Меня узнавали издалека. Частью в шутку, а больше с уважением звали панахейским ксенагом — вербовщиком воинов. Приезд считался честью: в авлидской роще Посейдона, понимаешь, выступал, в самосском капище Геры ораторствовал — а у нас? чем мы хуже?! вон, и роща есть, и храм, и родник, из которого сам Дионис… проездом… Дешевая блудница, я принадлежал любому желающему. «Все! плечом к плечу! слава!»
— А-а-а! — отдавалась толпа.
Серебро готовилось без остатка излиться под Трою.
Застыв щитом для моей спины.
А за мной по пятам — хвостом! плащом! храпом загнанной лошади! — носился Паламед-эвбеец. Идеал прошлого, он не успевал, он отчаянно запаздывал, взывая к героям, уже распаленным речами хитроумного Одиссея, молясь у алтарей, покрытых золой угасшего жертвоприношения, призывая к войне, удовлетворенной за полчаса до его приезда.
— А-а-а! — отмахивалась толпа, даже толком не собравшись.
Дважды Паламеда чуть не прибили: решили в запале, что он — сторонник мира. Любое благое знамение приписывали мне; дурное — ему. Арестовали на острове Эгине: в торжественной речи эвбеец помянул участие святого царя Эака в строительстве троянских стен. Наш Эак?! нет, наш Эак?! хватай его, люди! Через неделю, оголодавшего, выпустили на поруки — завернув на денек, я поручился за своего шурина, напомнил тамошним мирмидонцам, что они — первые люди на земле, и уплыл в буре воинственных гимнов.
Спешил к куретам.
* * *Это был совсем никудышный храм, близ Бебтийских Феспий. И стоял-то он на отшибе, в распадке у ручья; и я торопился дальше, не рассчитывая собрать беотийцев по второму разу. Но будучи застигнут сумерками, решил дать отдых лошадям. Пока мои спутники разбивали лагерь, зашел в священное место: просто так, на всякий случай. Если попадется кто-либо из жрецов — закажу молебен…

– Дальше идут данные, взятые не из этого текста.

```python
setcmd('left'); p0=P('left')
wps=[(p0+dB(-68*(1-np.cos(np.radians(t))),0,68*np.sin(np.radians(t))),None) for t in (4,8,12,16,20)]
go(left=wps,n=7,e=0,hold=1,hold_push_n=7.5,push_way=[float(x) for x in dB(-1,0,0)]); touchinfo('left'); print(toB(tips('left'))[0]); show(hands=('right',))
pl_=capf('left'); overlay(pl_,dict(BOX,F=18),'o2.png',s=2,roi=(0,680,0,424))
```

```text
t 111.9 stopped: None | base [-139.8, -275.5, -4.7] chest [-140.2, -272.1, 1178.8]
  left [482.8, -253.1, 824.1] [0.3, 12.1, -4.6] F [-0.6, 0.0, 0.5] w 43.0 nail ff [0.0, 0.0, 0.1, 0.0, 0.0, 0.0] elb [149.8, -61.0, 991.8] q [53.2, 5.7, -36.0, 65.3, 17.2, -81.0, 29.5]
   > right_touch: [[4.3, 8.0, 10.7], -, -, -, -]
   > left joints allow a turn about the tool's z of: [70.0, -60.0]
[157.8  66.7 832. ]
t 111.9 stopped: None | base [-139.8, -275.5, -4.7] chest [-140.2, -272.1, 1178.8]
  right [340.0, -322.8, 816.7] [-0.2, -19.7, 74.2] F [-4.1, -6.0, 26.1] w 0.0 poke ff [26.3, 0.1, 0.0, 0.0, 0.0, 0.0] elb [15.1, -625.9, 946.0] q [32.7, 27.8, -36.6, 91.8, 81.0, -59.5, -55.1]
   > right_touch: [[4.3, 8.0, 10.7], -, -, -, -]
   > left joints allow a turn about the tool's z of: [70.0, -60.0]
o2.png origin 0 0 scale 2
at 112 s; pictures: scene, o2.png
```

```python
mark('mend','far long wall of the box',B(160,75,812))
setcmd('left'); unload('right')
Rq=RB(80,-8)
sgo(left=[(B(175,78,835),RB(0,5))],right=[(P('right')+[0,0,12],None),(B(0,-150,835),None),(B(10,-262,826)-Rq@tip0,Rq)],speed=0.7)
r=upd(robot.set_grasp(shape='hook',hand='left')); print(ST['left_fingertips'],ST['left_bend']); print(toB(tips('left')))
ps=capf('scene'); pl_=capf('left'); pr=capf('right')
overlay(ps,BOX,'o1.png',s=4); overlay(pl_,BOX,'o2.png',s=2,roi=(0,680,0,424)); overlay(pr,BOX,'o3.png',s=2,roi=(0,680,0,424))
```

Портик был пуст, внутри тоже никого не оказалось.
— Э-эй!
Тишина.
Снаружи было еще светло, хотя бледный серпик месяца болтался над деревьями; здесь же царила тьма. Плотная, осязаемая, насквозь пронизанная неясными воспоминаниями, и я поспешил наружу.
— Проклятье!
Шагнув за порог, больно ушиб ногу. Присел, шипя от боли. Так случается: кости целы, ушиб пустяковый, а больно, хоть плачь! Вот он, подлый, притаился в траве: бесформенный, пористый камень. Ждет ротозеев.
Вот он… вот я…
…но, отступив назад, рыжий споткнулся о бесформенный камень — треклятый валун являлся всегда следом за Телемахом, прячась в траве или пене прибоя! — охнул, моргнул…
— Ушибся?
Я сидел на корточках, словно желая превратиться в моего Старика; я боялся повернуться, обмануться, я молчал, глядя на камень, и глаза мои застилали слезы.
— Ну и дурак. Вот сейчас уйду, будешь знать.
Он изменился за последние годы. Мы опять выглядели ровесниками. И он по-прежнему был выше меня на целую голову.